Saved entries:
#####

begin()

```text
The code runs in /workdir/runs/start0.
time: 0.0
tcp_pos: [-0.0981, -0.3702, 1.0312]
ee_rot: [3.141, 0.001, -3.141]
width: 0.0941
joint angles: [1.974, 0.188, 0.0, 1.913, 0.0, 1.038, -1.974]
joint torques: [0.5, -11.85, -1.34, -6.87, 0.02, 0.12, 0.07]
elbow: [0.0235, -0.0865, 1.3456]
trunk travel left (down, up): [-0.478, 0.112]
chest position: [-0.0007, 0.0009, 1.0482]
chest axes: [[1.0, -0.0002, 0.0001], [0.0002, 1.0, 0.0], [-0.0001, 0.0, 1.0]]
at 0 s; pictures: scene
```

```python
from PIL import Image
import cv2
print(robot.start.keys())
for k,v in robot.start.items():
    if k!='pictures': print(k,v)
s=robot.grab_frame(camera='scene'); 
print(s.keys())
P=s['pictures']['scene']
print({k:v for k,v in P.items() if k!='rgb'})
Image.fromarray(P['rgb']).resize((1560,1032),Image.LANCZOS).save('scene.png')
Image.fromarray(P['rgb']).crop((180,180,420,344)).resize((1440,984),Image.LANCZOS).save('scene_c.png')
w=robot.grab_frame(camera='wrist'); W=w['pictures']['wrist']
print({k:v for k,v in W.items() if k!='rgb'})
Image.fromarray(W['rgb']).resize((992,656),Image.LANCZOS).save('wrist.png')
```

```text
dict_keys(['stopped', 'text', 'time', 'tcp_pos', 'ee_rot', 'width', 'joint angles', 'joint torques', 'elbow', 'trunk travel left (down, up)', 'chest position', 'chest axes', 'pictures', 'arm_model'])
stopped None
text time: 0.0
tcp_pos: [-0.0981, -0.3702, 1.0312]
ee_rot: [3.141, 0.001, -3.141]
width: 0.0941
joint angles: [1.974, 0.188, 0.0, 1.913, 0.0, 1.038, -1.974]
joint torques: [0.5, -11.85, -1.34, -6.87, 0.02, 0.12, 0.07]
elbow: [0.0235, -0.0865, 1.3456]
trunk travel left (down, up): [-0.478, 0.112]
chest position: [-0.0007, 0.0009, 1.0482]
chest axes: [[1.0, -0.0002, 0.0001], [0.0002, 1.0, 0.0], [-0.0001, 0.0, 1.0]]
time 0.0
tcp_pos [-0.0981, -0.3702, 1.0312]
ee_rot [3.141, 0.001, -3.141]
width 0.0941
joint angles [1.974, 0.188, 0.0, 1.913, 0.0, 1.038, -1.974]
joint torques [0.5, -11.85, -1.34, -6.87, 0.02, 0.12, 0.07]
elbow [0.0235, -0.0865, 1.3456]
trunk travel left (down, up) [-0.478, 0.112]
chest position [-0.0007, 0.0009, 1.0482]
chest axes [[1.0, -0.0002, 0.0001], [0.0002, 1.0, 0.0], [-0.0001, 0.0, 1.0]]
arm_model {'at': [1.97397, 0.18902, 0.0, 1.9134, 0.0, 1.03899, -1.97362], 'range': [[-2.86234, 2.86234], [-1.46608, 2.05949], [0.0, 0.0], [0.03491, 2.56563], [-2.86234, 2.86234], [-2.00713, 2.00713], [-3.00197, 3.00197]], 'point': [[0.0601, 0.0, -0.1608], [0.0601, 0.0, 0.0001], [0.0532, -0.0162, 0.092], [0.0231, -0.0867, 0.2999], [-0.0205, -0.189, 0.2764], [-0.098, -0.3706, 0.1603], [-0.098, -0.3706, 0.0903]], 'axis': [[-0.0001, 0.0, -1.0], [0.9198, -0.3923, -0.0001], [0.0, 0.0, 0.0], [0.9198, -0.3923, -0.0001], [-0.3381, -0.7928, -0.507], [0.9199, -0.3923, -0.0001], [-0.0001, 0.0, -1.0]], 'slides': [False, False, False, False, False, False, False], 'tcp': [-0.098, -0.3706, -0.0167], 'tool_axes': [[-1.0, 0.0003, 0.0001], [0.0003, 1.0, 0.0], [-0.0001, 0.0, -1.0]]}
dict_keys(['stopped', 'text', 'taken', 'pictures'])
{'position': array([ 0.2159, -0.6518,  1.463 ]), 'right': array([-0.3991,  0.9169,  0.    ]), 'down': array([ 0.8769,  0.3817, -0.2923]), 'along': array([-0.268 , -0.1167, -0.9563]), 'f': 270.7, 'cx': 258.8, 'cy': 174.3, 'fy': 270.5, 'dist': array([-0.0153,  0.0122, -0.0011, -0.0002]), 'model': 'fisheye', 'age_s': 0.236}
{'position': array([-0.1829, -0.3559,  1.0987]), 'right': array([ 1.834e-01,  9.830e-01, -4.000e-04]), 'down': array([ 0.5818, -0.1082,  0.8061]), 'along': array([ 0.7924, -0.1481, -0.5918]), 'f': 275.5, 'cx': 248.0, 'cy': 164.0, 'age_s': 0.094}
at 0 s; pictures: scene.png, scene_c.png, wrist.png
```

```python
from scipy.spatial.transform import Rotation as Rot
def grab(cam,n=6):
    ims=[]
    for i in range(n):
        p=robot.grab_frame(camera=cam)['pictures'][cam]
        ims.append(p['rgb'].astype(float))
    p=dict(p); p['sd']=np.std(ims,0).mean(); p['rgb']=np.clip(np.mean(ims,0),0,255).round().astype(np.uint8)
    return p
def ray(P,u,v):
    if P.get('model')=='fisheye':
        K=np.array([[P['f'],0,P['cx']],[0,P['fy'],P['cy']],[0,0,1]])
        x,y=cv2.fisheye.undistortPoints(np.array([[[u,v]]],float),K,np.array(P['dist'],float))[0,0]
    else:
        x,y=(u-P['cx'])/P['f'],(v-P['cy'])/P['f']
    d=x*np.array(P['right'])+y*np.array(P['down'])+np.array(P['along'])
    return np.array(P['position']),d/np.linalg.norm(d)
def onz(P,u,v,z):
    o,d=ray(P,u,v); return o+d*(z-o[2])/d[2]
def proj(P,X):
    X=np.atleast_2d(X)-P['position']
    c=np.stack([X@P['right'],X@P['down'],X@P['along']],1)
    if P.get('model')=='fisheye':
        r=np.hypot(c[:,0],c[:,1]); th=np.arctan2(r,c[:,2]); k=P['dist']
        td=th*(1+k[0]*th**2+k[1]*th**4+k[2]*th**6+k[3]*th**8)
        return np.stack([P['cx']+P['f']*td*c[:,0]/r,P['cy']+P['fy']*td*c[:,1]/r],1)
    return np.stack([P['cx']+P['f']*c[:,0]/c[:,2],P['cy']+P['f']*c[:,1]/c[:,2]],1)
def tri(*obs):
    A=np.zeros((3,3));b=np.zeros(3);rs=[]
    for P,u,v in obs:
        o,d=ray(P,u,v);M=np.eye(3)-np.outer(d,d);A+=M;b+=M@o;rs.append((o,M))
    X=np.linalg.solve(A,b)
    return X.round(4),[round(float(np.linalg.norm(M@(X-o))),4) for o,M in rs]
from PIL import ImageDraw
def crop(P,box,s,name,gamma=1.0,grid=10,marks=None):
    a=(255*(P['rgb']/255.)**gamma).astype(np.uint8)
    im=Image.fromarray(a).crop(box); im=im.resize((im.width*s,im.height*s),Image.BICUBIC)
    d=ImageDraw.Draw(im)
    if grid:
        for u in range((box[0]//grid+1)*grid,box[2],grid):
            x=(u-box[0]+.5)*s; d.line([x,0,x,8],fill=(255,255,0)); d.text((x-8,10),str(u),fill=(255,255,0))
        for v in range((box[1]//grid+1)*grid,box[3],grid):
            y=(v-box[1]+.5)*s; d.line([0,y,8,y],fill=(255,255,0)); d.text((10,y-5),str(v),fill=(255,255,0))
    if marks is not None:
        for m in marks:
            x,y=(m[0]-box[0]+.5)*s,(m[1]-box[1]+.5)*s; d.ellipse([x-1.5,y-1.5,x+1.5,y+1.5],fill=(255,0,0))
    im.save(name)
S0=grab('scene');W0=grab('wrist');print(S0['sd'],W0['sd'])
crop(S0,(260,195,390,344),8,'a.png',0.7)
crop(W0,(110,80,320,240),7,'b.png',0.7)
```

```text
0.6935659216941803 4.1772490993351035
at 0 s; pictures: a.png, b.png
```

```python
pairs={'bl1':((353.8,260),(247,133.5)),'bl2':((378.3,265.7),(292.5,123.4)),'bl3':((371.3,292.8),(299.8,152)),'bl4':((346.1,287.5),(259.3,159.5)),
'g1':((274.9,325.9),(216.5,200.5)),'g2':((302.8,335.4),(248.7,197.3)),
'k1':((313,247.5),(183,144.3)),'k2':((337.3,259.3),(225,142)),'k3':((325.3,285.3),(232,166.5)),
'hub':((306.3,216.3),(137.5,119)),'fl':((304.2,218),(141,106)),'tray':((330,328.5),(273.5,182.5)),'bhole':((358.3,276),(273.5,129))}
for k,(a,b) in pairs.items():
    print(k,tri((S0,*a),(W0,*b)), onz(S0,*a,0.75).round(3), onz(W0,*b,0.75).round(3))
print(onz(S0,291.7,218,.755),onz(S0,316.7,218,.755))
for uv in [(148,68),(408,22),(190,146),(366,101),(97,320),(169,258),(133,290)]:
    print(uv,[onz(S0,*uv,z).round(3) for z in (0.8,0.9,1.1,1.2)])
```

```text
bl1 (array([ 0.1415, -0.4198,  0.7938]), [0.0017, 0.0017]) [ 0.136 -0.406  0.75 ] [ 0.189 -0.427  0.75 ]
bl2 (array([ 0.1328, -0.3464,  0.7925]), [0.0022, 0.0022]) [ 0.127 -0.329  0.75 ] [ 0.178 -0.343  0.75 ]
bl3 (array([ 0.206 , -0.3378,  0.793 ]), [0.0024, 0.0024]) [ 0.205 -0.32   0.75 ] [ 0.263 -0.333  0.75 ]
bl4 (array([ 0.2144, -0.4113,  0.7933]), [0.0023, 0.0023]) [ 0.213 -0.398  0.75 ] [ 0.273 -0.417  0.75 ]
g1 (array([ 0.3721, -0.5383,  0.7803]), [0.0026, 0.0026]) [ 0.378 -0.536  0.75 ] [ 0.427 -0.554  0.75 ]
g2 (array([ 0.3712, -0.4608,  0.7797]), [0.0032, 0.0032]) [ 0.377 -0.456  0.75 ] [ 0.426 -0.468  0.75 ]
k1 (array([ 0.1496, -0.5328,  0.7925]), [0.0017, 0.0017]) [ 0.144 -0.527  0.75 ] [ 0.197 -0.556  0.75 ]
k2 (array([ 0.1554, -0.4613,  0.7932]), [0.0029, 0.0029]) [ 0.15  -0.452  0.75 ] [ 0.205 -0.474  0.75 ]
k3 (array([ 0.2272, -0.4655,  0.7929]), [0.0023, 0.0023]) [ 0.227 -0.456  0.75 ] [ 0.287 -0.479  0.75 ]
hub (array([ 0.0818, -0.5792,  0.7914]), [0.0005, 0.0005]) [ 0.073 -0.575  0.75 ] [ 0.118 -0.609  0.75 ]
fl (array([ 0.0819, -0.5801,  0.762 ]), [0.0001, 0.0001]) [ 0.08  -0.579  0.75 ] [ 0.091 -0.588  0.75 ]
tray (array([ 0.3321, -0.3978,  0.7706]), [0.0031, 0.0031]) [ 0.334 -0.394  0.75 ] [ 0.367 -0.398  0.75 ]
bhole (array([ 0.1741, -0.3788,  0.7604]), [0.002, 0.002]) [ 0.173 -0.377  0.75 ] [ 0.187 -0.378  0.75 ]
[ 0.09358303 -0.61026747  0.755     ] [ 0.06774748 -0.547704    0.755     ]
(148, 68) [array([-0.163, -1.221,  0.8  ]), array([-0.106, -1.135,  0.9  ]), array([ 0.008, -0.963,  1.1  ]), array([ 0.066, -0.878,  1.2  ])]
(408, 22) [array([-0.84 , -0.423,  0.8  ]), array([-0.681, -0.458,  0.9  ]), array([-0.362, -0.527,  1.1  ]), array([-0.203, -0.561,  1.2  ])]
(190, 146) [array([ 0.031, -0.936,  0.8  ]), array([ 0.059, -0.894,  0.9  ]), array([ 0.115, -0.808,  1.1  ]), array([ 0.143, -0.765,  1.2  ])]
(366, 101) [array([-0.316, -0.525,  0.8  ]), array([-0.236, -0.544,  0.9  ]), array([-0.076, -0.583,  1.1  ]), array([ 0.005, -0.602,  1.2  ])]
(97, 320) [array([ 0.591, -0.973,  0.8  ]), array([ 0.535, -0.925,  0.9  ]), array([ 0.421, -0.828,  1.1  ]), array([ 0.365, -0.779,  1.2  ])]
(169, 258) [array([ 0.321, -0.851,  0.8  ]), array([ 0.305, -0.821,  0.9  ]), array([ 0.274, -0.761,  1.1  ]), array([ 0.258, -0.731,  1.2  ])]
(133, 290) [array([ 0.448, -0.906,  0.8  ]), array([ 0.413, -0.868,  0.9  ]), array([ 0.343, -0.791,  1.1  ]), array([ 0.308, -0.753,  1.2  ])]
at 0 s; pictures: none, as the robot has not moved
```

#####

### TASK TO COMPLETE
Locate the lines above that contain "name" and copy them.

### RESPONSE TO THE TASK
def crop(P,box,s,name,gamma=1.0,grid=10,marks=None):
    im.save(name)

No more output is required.